Other residents who failed to leave had to answer to another force of nature.

"We delivered three babies," said Melissa Allen, spokesperson for St. Joseph's/Candler Health System in Savannah. "And I couldn't understand it -- none of them was named Floyd!"

Floyd Evacuations

Florida: About 1.3 million were urged to evacuate but were allowed to return home Wednesday.

Georgia: Six coastal counties -- about 500,000 people -- were under mandatory evacuation order Wednesday but were allowed to return yesterday. An estimated 60 percent of residents, or 300,000 people, heeded the evacuation order.

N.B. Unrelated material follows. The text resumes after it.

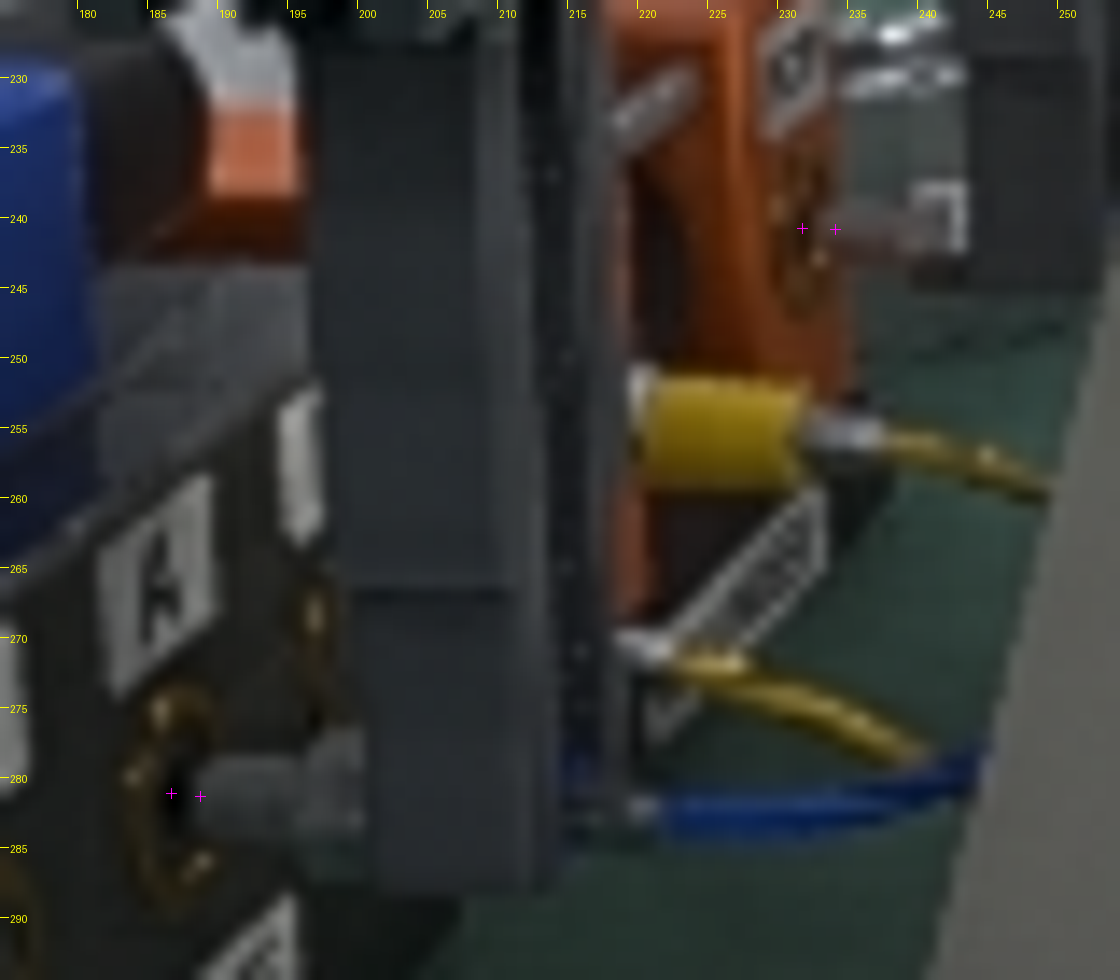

South Carolina: An estimated 532,000 people left by early Wednesday on order of Gov. Jim Hodges.

An estimated 800,000 residents live in the area that Hodges ordered evacuated Tuesday.

North Carolina: At least 20,000 fled when evacuation orders were issued for Outer Banks, a 130-mile stretch of barrier islands, and other areas.

Virginia: Evacuations were ordered in the counties of Accomack, Gloucester, Lancaster, Mathews, Middlesex, Northampton, Northumberland, Richmond, Westmoreland and York.

Maryland: Residents of several islands in the Chesapeake Bay were ordered to evacuate or were under voluntary evacuations.